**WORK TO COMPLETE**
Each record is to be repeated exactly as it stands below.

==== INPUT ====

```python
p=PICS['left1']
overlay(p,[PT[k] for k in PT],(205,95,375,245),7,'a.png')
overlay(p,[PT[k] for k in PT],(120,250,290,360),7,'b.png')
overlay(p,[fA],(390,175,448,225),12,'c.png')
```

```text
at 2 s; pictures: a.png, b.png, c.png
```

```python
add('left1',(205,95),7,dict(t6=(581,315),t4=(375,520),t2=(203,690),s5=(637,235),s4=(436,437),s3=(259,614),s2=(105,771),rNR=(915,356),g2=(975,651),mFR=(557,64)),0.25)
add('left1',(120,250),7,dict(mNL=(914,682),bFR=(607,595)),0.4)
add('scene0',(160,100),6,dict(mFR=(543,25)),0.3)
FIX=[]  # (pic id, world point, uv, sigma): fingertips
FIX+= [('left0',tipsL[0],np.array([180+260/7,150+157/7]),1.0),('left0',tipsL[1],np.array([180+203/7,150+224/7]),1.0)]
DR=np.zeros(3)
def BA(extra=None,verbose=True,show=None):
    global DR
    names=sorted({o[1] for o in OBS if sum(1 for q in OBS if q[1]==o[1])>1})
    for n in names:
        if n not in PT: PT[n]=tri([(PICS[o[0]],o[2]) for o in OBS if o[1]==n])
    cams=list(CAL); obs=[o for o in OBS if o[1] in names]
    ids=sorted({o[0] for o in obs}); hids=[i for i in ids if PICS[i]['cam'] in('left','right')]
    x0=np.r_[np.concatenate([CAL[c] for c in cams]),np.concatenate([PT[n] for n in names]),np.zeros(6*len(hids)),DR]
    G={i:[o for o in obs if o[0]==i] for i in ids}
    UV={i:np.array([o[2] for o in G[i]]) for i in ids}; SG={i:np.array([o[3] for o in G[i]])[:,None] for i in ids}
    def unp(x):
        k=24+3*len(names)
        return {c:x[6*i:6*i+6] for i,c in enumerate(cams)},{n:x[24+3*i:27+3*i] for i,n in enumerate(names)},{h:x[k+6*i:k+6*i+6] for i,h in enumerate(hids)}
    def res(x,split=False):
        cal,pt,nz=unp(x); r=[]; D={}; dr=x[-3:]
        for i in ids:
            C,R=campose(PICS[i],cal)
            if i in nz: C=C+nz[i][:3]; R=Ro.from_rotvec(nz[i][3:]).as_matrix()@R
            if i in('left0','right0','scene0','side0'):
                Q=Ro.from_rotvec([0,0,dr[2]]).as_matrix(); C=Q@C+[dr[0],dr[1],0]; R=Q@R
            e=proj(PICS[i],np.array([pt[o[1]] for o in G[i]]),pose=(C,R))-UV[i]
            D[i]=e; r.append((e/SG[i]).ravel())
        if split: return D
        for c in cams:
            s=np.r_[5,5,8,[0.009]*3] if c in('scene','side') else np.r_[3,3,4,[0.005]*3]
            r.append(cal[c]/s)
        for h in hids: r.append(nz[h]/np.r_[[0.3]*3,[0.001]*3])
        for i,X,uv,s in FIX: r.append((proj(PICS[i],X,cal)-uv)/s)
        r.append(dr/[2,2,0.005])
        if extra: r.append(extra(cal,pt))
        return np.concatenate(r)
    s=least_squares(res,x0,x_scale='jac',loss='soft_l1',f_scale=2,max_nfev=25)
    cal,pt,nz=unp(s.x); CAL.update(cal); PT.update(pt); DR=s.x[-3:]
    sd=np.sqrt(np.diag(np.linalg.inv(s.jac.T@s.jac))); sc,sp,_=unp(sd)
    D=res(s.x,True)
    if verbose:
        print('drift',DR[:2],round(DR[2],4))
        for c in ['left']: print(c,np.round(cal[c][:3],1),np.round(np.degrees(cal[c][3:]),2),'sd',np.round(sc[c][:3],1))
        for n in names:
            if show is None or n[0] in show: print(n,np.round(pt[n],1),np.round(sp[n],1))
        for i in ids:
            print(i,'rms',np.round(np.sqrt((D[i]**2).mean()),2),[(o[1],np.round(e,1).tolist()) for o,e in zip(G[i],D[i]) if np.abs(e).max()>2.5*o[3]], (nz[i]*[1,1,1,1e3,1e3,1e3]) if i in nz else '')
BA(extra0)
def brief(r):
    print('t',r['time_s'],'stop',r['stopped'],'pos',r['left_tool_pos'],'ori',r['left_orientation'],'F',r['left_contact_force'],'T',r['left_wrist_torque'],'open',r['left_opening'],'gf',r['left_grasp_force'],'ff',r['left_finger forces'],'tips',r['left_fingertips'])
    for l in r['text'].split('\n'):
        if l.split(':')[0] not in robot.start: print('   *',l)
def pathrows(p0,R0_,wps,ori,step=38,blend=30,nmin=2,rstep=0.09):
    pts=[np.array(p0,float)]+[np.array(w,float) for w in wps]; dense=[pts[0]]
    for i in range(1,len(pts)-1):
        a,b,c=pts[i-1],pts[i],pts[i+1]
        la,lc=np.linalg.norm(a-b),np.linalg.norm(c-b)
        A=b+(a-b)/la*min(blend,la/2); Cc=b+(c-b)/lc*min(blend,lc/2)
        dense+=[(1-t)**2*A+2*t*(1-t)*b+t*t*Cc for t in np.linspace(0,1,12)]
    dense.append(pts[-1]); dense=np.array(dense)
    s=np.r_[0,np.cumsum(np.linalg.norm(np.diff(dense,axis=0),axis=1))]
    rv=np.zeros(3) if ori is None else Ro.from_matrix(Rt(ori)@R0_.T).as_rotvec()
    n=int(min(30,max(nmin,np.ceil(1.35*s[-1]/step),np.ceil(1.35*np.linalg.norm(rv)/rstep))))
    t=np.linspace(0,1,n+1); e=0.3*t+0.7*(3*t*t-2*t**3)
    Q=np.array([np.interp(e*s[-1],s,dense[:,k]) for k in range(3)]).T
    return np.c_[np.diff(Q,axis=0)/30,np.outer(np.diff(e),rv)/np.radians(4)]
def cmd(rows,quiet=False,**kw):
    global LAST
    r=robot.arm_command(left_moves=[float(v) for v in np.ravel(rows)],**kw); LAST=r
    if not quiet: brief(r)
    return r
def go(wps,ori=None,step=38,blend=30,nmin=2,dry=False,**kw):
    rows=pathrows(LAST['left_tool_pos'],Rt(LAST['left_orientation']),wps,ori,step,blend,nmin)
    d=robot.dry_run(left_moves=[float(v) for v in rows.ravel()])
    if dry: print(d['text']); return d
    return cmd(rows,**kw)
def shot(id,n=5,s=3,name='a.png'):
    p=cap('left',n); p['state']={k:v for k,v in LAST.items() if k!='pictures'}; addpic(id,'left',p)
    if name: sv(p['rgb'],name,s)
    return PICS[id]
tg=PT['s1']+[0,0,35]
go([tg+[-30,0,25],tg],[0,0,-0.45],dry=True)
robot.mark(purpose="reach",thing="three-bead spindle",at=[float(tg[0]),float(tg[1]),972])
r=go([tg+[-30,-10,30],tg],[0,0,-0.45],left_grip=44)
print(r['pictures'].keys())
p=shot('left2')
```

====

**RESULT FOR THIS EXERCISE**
```python
p=PICS['left1']
overlay(p,[PT[k] for k in PT],(205,95,375,245),7,'a.png')
overlay(p,[PT[k] for k in PT],(120,250,290,360),7,'b.png')
overlay(p,[fA],(390,175,448,225),12,'c.png')
```

```text
at 2 s; pictures: a.png, b.png, c.png
```

```python
add('left1',(205,95),7,dict(t6=(581,315),t4=(375,520),t2=(203,690),s5=(637,235),s4=(436,437),s3=(259,614),s2=(105,771),rNR=(915,356),g2=(975,651),mFR=(557,64)),0.25)
add('left1',(120,250),7,dict(mNL=(914,682),bFR=(607,595)),0.4)
add('scene0',(160,100),6,dict(mFR=(543,25)),0.3)
FIX=[]  # (pic id, world point, uv, sigma): fingertips
FIX+= [('left0',tipsL[0],np.array([180+260/7,150+157/7]),1.0),('left0',tipsL[1],np.array([180+203/7,150+224/7]),1.0)]
DR=np.zeros(3)
def BA(extra=None,verbose=True,show=None):
    global DR
    names=sorted({o[1] for o in OBS if sum(1 for q in OBS if q[1]==o[1])>1})
    for n in names:
        if n not in PT: PT[n]=tri([(PICS[o[0]],o[2]) for o in OBS if o[1]==n])
    cams=list(CAL); obs=[o for o in OBS if o[1] in names]
    ids=sorted({o[0] for o in obs}); hids=[i for i in ids if PICS[i]['cam'] in('left','right')]
    x0=np.r_[np.concatenate([CAL[c] for c in cams]),np.concatenate([PT[n] for n in names]),np.zeros(6*len(hids)),DR]
    G={i:[o for o in obs if o[0]==i] for i in ids}
    UV={i:np.array([o[2] for o in G[i]]) for i in ids}; SG={i:np.array([o[3] for o in G[i]])[:,None] for i in ids}
    def unp(x):
        k=24+3*len(names)
        return {c:x[6*i:6*i+6] for i,c in enumerate(cams)},{n:x[24+3*i:27+3*i] for i,n in enumerate(names)},{h:x[k+6*i:k+6*i+6] for i,h in enumerate(hids)}
    def res(x,split=False):
        cal,pt,nz=unp(x); r=[]; D={}; dr=x[-3:]
        for i in ids:
            C,R=campose(PICS[i],cal)
            if i in nz: C=C+nz[i][:3]; R=Ro.from_rotvec(nz[i][3:]).as_matrix()@R
            if i in('left0','right0','scene0','side0'):
                Q=Ro.from_rotvec([0,0,dr[2]]).as_matrix(); C=Q@C+[dr[0],dr[1],0]; R=Q@R
            e=proj(PICS[i],np.array([pt[o[1]] for o in G[i]]),pose=(C,R))-UV[i]
            D[i]=e; r.append((e/SG[i]).ravel())
        if split: return D
        for c in cams:
            s=np.r_[5,5,8,[0.009]*3] if c in('scene','side') else np.r_[3,3,4,[0.005]*3]
            r.append(cal[c]/s)
        for h in hids: r.append(nz[h]/np.r_[[0.3]*3,[0.001]*3])
        for i,X,uv,s in FIX: r.append((proj(PICS[i],X,cal)-uv)/s)
        r.append(dr/[2,2,0.005])
        if extra: r.append(extra(cal,pt))
        return np.concatenate(r)
    s=least_squares(res,x0,x_scale='jac',loss='soft_l1',f_scale=2,max_nfev=25)
    cal,pt,nz=unp(s.x); CAL.update(cal); PT.update(pt); DR=s.x[-3:]
    sd=np.sqrt(np.diag(np.linalg.inv(s.jac.T@s.jac))); sc,sp,_=unp(sd)
    D=res(s.x,True)
    if verbose:
        print('drift',DR[:2],round(DR[2],4))
        for c in ['left']: print(c,np.round(cal[c][:3],1),np.round(np.degrees(cal[c][3:]),2),'sd',np.round(sc[c][:3],1))
        for n in names:
            if show is None or n[0] in show: print(n,np.round(pt[n],1),np.round(sp[n],1))
        for i in ids:
            print(i,'rms',np.round(np.sqrt((D[i]**2).mean()),2),[(o[1],np.round(e,1).tolist()) for o,e in zip(G[i],D[i]) if np.abs(e).max()>2.5*o[3]], (nz[i]*[1,1,1,1e3,1e3,1e3]) if i in nz else '')
BA(extra0)
def brief(r):
    print('t',r['time_s'],'stop',r['stopped'],'pos',r['left_tool_pos'],'ori',r['left_orientation'],'F',r['left_contact_force'],'T',r['left_wrist_torque'],'open',r['left_opening'],'gf',r['left_grasp_force'],'ff',r['left_finger forces'],'tips',r['left_fingertips'])
    for l in r['text'].split('\n'):
        if l.split(':')[0] not in robot.start: print('   *',l)
def pathrows(p0,R0_,wps,ori,step=38,blend=30,nmin=2,rstep=0.09):
    pts=[np.array(p0,float)]+[np.array(w,float) for w in wps]; dense=[pts[0]]
    for i in range(1,len(pts)-1):
        a,b,c=pts[i-1],pts[i],pts[i+1]
        la,lc=np.linalg.norm(a-b),np.linalg.norm(c-b)
        A=b+(a-b)/la*min(blend,la/2); Cc=b+(c-b)/lc*min(blend,lc/2)
        dense+=[(1-t)**2*A+2*t*(1-t)*b+t*t*Cc for t in np.linspace(0,1,12)]
    dense.append(pts[-1]); dense=np.array(dense)
    s=np.r_[0,np.cumsum(np.linalg.norm(np.diff(dense,axis=0),axis=1))]
    rv=np.zeros(3) if ori is None else Ro.from_matrix(Rt(ori)@R0_.T).as_rotvec()
    n=int(min(30,max(nmin,np.ceil(1.35*s[-1]/step),np.ceil(1.35*np.linalg.norm(rv)/rstep))))
    t=np.linspace(0,1,n+1); e=0.3*t+0.7*(3*t*t-2*t**3)
    Q=np.array([np.interp(e*s[-1],s,dense[:,k]) for k in range(3)]).T
    return np.c_[np.diff(Q,axis=0)/30,np.outer(np.diff(e),rv)/np.radians(4)]
def cmd(rows,quiet=False,**kw):
    global LAST
    r=robot.arm_command(left_moves=[float(v) for v in np.ravel(rows)],**kw); LAST=r
    if not quiet: brief(r)
    return r
def go(wps,ori=None,step=38,blend=30,nmin=2,dry=False,**kw):
    rows=pathrows(LAST['left_tool_pos'],Rt(LAST['left_orientation']),wps,ori,step,blend,nmin)
    d=robot.dry_run(left_moves=[float(v) for v in rows.ravel()])
    if dry: print(d['text']); return d
    return cmd(rows,**kw)
def shot(id,n=5,s=3,name='a.png'):
    p=cap('left',n); p['state']={k:v for k,v in LAST.items() if k!='pictures'}; addpic(id,'left',p)
    if name: sv(p['rgb'],name,s)
    return PICS[id]
tg=PT['s1']+[0,0,35]
go([tg+[-30,0,25],tg],[0,0,-0.45],dry=True)
robot.mark(purpose="reach",thing="three-bead spindle",at=[float(tg[0]),float(tg[1]),972])
r=go([tg+[-30,-10,30],tg],[0,0,-0.45],left_grip=44)
print(r['pictures'].keys())
p=shot('left2')
```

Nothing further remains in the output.